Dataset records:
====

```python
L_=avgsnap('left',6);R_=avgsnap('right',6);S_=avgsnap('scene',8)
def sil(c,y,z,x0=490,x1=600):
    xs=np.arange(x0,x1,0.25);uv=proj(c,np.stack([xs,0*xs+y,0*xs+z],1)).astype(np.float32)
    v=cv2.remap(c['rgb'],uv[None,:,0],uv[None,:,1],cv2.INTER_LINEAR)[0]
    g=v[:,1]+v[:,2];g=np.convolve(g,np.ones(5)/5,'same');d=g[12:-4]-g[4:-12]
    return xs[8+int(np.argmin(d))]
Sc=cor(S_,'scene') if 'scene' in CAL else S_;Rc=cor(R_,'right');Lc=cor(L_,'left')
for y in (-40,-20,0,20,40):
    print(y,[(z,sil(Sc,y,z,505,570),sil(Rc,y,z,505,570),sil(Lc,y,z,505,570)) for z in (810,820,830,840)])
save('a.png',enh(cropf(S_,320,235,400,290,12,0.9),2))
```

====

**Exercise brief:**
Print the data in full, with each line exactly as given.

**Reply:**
```python
L_=avgsnap('left',6);R_=avgsnap('right',6);S_=avgsnap('scene',8)
def sil(c,y,z,x0=490,x1=600):
    xs=np.arange(x0,x1,0.25);uv=proj(c,np.stack([xs,0*xs+y,0*xs+z],1)).astype(np.float32)
    v=cv2.remap(c['rgb'],uv[None,:,0],uv[None,:,1],cv2.INTER_LINEAR)[0]
    g=v[:,1]+v[:,2];g=np.convolve(g,np.ones(5)/5,'same');d=g[12:-4]-g[4:-12]
    return xs[8+int(np.argmin(d))]
Sc=cor(S_,'scene') if 'scene' in CAL else S_;Rc=cor(R_,'right');Lc=cor(L_,'left')
for y in (-40,-20,0,20,40):
    print(y,[(z,sil(Sc,y,z,505,570),sil(Rc,y,z,505,570),sil(Lc,y,z,505,570)) for z in (810,820,830,840)])
save('a.png',enh(cropf(S_,320,235,400,290,12,0.9),2))
```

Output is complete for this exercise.